The applicant has sworn that his father was the petitioner in the previous cause and together with one Simon Kiige Karianjahi they were appointed joint administrators in that cause; the applicant says   he stepped in the shoes of his father when the latter died and to that extent he has a stake in the deceased’s estate which should have been taken into account in the petition for letters of administration and the subsequent distribution of the estate of the deceased. By petitioning the court in a separate succession cause for the grant and by suppressing from the court the information that the applicant is a beneficiary to the estate in this latest petition, the respondent was not only fraudulent but that she has in effect disinherited the applicant.

In the affidavit which he swore in response to the applicant’s application, the interested party stated that he purchased the land in question from the respondent and that he is now the registered owner of the land. It is not clear from his affidavit when he purchased the parcel of land but a copy of the certificate of official search attached to the applicant’s affidavit sworn in support of his application shows that the interested party was registered as the owner of the suit land  on 19th June, 2014. As far the as the allegations against the respondent are concerned he says that he is a stranger to them.

In his application to have the injunctive orders issued in respect of the suit land vacated, the interested party has reiterated that he is the registered owner of the suit land and that he is a purchaser for value without notice.

Incidentally, the respondent did not file any sort of response to either of the two applications.
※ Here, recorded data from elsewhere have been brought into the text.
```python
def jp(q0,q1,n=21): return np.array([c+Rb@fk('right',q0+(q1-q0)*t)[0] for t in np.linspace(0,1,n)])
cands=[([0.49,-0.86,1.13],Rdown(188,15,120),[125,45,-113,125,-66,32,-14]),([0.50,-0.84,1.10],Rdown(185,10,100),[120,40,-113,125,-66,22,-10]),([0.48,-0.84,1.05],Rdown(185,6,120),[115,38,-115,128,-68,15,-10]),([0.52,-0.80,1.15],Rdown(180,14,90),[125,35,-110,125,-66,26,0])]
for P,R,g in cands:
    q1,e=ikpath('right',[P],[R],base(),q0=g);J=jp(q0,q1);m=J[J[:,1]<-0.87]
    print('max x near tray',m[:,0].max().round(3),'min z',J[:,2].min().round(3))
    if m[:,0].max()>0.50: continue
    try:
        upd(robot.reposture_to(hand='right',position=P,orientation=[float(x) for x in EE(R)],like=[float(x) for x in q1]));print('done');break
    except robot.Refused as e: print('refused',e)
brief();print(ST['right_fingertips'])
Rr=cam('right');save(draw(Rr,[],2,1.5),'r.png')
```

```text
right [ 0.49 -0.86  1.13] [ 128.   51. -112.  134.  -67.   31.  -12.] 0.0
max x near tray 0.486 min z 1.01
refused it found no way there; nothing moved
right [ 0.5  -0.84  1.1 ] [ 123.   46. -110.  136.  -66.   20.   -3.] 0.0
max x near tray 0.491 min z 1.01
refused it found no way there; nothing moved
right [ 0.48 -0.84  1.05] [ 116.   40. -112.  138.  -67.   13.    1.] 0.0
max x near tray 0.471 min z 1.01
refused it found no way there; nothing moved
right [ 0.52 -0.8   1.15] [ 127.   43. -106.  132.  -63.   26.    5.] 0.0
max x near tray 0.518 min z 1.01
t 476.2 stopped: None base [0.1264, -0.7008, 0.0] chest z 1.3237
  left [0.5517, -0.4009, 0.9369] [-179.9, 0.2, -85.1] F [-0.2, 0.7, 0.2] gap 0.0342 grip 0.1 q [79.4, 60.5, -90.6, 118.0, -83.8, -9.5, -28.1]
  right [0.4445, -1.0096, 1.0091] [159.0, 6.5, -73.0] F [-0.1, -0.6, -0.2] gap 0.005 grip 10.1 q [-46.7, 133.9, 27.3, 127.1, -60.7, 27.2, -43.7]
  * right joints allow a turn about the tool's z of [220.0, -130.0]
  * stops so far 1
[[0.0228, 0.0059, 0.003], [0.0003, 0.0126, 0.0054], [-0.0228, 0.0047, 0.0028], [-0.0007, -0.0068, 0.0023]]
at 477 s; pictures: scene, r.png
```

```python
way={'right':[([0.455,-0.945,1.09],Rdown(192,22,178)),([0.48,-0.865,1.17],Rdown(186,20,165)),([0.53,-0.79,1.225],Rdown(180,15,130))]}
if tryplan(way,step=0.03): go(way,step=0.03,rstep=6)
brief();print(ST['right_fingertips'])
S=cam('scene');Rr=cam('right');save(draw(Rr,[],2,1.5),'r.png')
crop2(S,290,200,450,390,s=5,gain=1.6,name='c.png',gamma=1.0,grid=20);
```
When she was given chance to address the court at the time these applications came up for hearing, she only stated that she is not aware of succession cause no. 612 of 2001. On their part, counsel did not say anything more than the averments and depositions made by the respective clients in their pleadings and their sworn affidavits. I have considered their submissions in respect of the two applications.

The record shows that on 6th August, 2014, this court ordered for the production of the original record in succession cause no. 612 of 2001; pursuant to that order, this record was availed and as at the time the applications were urged before, the record was part of the record in this cause. It is apparent from that cause that it is in respect of the estate of the same deceased whose estate is in issue in the cause herein.

It is also apparent in High Court Succession Cause No. 612 of 2001 that the respondent was the protestor in that cause; it is therefore clear that contrary to what she told the court, the respondent was not only aware of that cause but that she participated actively in it. The last entry in that record shows that the cause was stood over generally on 26th October, 2012 and nothing appears to have happened since then.

My reading of that record is that there were at least three persons interested in the deceased’s estate; there was a petitioner, an objector and a protestor. Considering that an objection and a protest to grant of letters of administration had been filed in the cause, there is the lingering question whether the nature and extent of the objector’s and the protestor’s relationship to the deceased ought to have been established and whether they were entitled to a share of the deceased’s estate and if so in what proportion. The answer to this question, amongst others that may arise, will obviously come out after the hearing and determination of the summons for revocation of grant. Before that time comes, it is necessary that what constituted the deceased’s estate which is the suit land is preserved. For this reason, I would allow the applicant’s application filed in court on 6th August, 2014 in terms of prayer 3 thereof and hereby order the issue of a prohibitory order against land parcel LR. No. Chinga/Kagongo/43. The effect of this order is that the interested party’s application dated 26th August, 2014 is dismissed. Costs of both applications abide the outcome of the summons for revocation of grant. It is so ordered.

Dated, signed and delivered in open court this 13th day of March, 2015.